Por tres razones combinadas. Primero, el corpus es limitado: unos 4.000 sellos con inscripciones de sólo 4-5 caracteres de media, insuficiente para análisis estadísticos fiables. Segundo, no hay bilingüe conocida — ningún texto donde los mismos signos aparezcan junto a una escritura ya descifrada. Tercero, no sabemos qué lengua transcribe; las dos hipótesis principales (dravidiana o indoeuropea) son incompatibles. Además, algunos académicos dudan de que sea una escritura propiamente dicha: podría tratarse de un sistema de marcas administrativas sin codificación lingüística plena. Para resolverlo se necesitaría un hallazgo arqueológico muy específico: un texto largo o bilingüe.
Porque hoy podemos leer más del 85% de los textos y hay descendientes vivos del maya (unos 6 millones de hablantes) que pueden verificar las lecturas. Cuando se transcribe un glifo como «Kinich Janaab Pakal» (nombre del famoso rey de Palenque), los lingüistas pueden comprobar con los diccionarios existentes de yucateco, ch’ol y quiché que el nombre es morfológicamente coherente. Además, las fechas del calendario maya leídas en estelas encajan con las fechas astronómicas reales (eclipses, posiciones de Venus), lo que confirma que se lee correctamente. La escritura maya fue la última gran escritura antigua «redescubierta» por completo.

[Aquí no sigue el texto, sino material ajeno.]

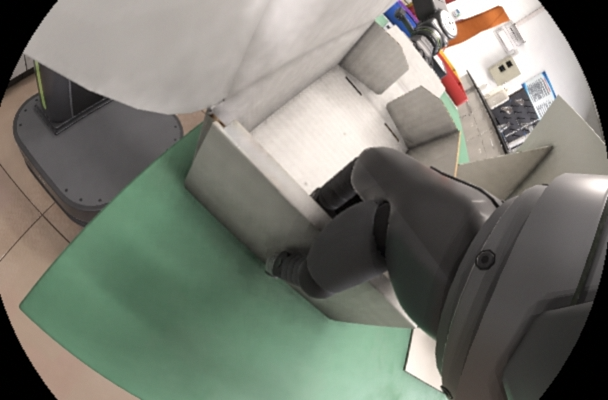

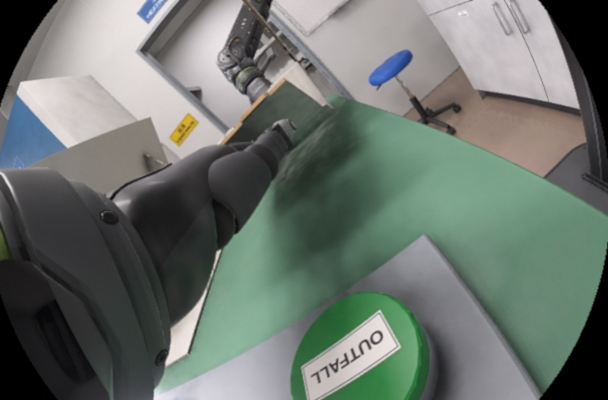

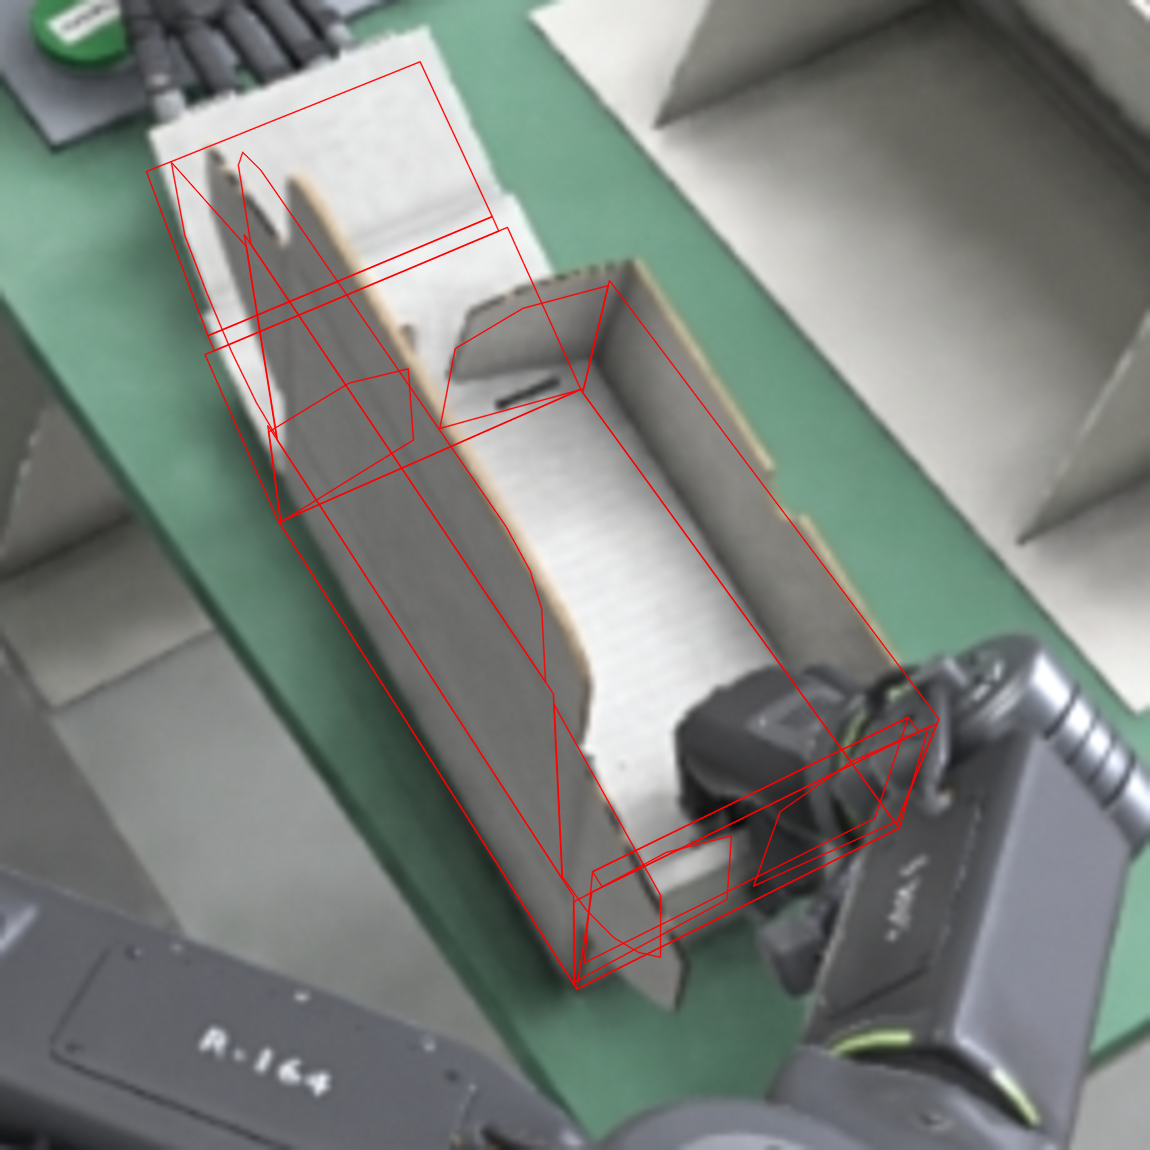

Yuri Knorozov (1922-1999) fue el lingüista soviético que en 1952 publicó la hipótesis correcta sobre la escritura maya (era logo-silábica, no puramente ideográfica), abriendo la puerta a su desciframiento. Es menos famoso que Champollion porque trabajaba aislado en Leningrado durante la Guerra Fría, su hipótesis fue inicialmente rechazada por el establishment mayista norteamericano (liderado por Eric Thompson), y el desciframiento pleno tomó décadas más con el trabajo de otros (Linda Schele, David Stuart). La historia del maya como desciframiento colectivo contrasta con el egipcio, que se atribuyó a un único genio. Pero Knorozov merece su lugar: sin su intuición fundamental de 1952, leer a los reyes mayas habría tardado mucho más.
Los avances más recientes no son «desciframientos» totales sino refinamientos significativos. El elamita lineal (del suroeste de Irán, c. 2300-1900 a.C.) ha sido descifrado progresivamente por el grupo del francés François Desset, con resultados publicados en 2020-2022. Ciertos pasajes del meroítico (Nubia, 300 a.C.-300 d.C.) siguen parcialmente impenetrables. En el sur de Arabia, inscripciones sabaítas y himyaríticas siguen aportando sorpresas. Y aplicaciones de inteligencia artificial a corpus parciales (como Lineal A o Indo) están siendo exploradas, aunque sin resultados concluyentes todavía. El campo sigue activo.